Anindya Sengupta
The budget session of the parliament is going to start in a few days and the budget for FY 22-23 is going to be presented on 1st February, 2022. Let us examine what are the major impending issues faced by the Indian economy and what are the challenges, the budget needs to address. We will focus on various issues in front of the economy in a series of articles in the run up to the budget.
The most important question today is that has the economy hit the path of recovery from the impact of the pandemic. The true sense of recovery can be measured when we compare the economic indicators now with the ones in the pre pandemic period (FY 2019-20).
The Government of India released the advanced estimates of National income 2021-22 recently. The GDP growth of the current financial year when compared to the pre pandemic period stands at 1.26%. Thus it can be said that the economy has at least reached the pre pandemic level and is in the path of recovery.
But is this recovery uniform across all section of the economy. Many economists argue this to be a K shaped recovery with the affluent section of economy steadily growing and thieving into the path of the recovery, while the vast majority is facing a sharp decline and are seeing de growth. Let us examine this in the light of the advanced estimates released by the Government of India.

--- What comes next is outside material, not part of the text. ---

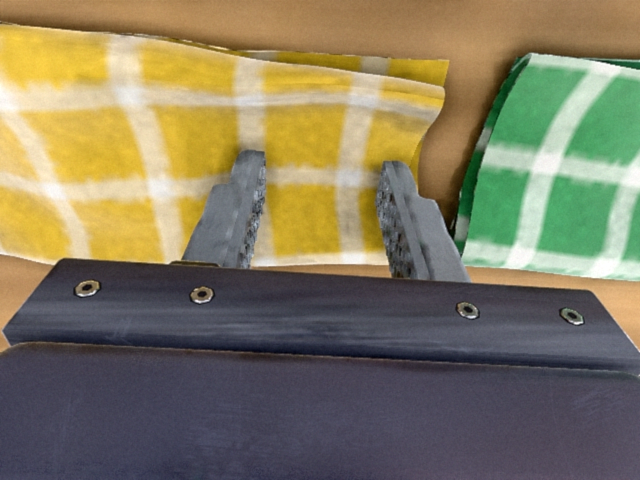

Consumption expenditure is a indicator of the demand in the economy. According to the advanced estimates FY 21-22, the private consumption expenditure declined by 2.9% when compared to the pre pandemic period. Thus overall there is lesser money spend by people leading to the de growth. But during the same time, the import has seen a increase by 11.8%. Now a part of imports will be industrial imports. But there will also be a sizeable section of import which are for consumption. Now import related consumption are generally for the luxury goods.

So it can be inferred that when compared to pre pandemic period, while the overall consumption in the current FY has witnessed a sizeable decline ( 2.9%), the consumption of the luxury goods has actually shown an increase ( loosely defined based on imports). So while the affluent section’s consumption is rising there has been a decline of the same for people at large. This is definitely indicating towards a K shaped growth as argued by many economists.

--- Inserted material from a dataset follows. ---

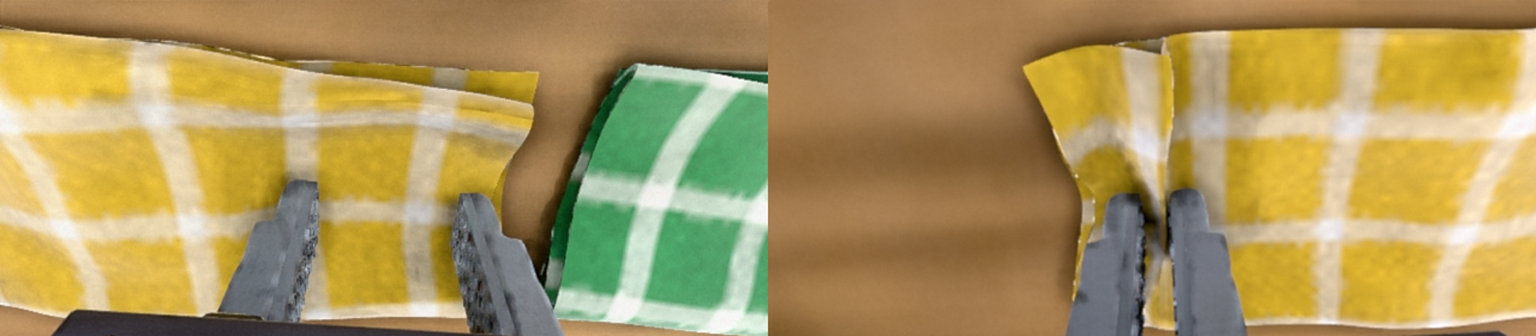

The same can be corroborated from other data about Indian economy. The Oxfam report, “Inequality Kills”, released on 16th January, 2022 shows that in 2021, while the income of 84% of Indian population has declined, in the same period the number of billionaires has increased from 102 to 142. Moreover during the same period when the collective share of wealth of100 richest people has grown to a record high, the bottom 50% of the population was holding mere 6% of the total wealth. Also there has been a huge section which has been hit by poverty with India now accounting for almost half of the total poor of the world.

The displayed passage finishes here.